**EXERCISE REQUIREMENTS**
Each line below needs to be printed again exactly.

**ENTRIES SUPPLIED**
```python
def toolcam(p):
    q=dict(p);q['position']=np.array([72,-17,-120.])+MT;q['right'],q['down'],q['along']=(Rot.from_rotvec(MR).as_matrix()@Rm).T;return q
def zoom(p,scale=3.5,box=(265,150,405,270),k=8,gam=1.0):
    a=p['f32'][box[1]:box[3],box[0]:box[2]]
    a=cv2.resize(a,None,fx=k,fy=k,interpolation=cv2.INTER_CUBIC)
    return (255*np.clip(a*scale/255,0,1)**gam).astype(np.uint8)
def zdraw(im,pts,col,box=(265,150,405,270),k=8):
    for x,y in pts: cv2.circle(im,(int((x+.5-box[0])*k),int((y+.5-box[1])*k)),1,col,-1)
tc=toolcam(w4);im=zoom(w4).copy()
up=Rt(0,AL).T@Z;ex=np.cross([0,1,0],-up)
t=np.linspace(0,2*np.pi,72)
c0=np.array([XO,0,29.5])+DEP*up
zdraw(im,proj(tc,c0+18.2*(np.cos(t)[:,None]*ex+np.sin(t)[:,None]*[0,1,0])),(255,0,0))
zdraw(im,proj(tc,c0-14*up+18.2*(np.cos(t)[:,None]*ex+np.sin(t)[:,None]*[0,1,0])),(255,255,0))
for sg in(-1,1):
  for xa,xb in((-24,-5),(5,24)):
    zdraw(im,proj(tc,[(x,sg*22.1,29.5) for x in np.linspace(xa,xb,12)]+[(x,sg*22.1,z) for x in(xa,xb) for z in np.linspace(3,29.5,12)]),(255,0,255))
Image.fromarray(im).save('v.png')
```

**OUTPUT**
```python
def toolcam(p):
    q=dict(p);q['position']=np.array([72,-17,-120.])+MT;q['right'],q['down'],q['along']=(Rot.from_rotvec(MR).as_matrix()@Rm).T;return q
def zoom(p,scale=3.5,box=(265,150,405,270),k=8,gam=1.0):
    a=p['f32'][box[1]:box[3],box[0]:box[2]]
    a=cv2.resize(a,None,fx=k,fy=k,interpolation=cv2.INTER_CUBIC)
    return (255*np.clip(a*scale/255,0,1)**gam).astype(np.uint8)
def zdraw(im,pts,col,box=(265,150,405,270),k=8):
    for x,y in pts: cv2.circle(im,(int((x+.5-box[0])*k),int((y+.5-box[1])*k)),1,col,-1)
tc=toolcam(w4);im=zoom(w4).copy()
up=Rt(0,AL).T@Z;ex=np.cross([0,1,0],-up)
t=np.linspace(0,2*np.pi,72)
c0=np.array([XO,0,29.5])+DEP*up
zdraw(im,proj(tc,c0+18.2*(np.cos(t)[:,None]*ex+np.sin(t)[:,None]*[0,1,0])),(255,0,0))
zdraw(im,proj(tc,c0-14*up+18.2*(np.cos(t)[:,None]*ex+np.sin(t)[:,None]*[0,1,0])),(255,255,0))
for sg in(-1,1):
  for xa,xb in((-24,-5),(5,24)):
    zdraw(im,proj(tc,[(x,sg*22.1,29.5) for x in np.linspace(xa,xb,12)]+[(x,sg*22.1,z) for x in(xa,xb) for z in np.linspace(3,29.5,12)]),(255,0,255))
Image.fromarray(im).save('v.png')
```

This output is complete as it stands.